On Monday night I did my first no-gi class. It may surprise my non-Toronto BJJ BJJ friends that it’s taken me this long to get around to trying no-gi, but my school is pretty traditional, so you can’t actually train no-gi until after you get your blue belt. Also, no-gi scared the pants off of me. Or scared the gi on to me, I guess.

Finally, a mixture of a tight schedule, a desire to push myself and me wanting to be less dependant on collar-and-sleeve grips lead me to take off my jacket, get throughly uncomfortable, and train some no-gi.

Here are three quick thoughts:

It’s basically like being a white belt all over again

Like I said, my instinct at this point is to start a roll by going for a collar-and-sleeve. In no-gi though, there’s no sleeve and no collar, so instead I started the roll by staring at my hands and trying to figure out what to do with them while my opponent swept me into mount. It was a bad time.

It’s very slippery

A gi soaks up sweat. That’s why it weight like 20 kilos by the time you’re done training.
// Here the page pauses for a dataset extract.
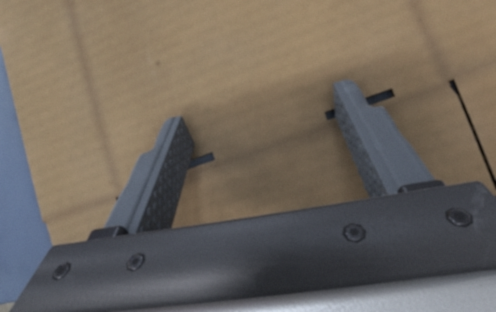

With no gi that sweat is just kind of around, making everything wet. Including you, your opponent and the ground. The upside is that even if you’re stuck in a bad position, it can be hard for your opponent to submit you because you just keep slipping away. The downside is that it’s harder to get enough traction to get yourself out of said bad position.

Leg locks 

The key difference between gi and no-gi, beyond wardrobe, is that no-gi allows for more leg locks. BJJ is as much a mental art as a physical one. Having to have an added awareness of what your feet are doing adds one more thing to the checklist.

My Professor, Jorge Britto, said that traditional BJJ is chess and no-gi is checkers. I don’t ever want to disagree with Prof. Jorge about anything BJJ related for obvious reasons, but I would like to suggest that if traditional BJJ is chess, no-gi is Central Park speed chess. It’s only marginally less strategic, but infinitely faster.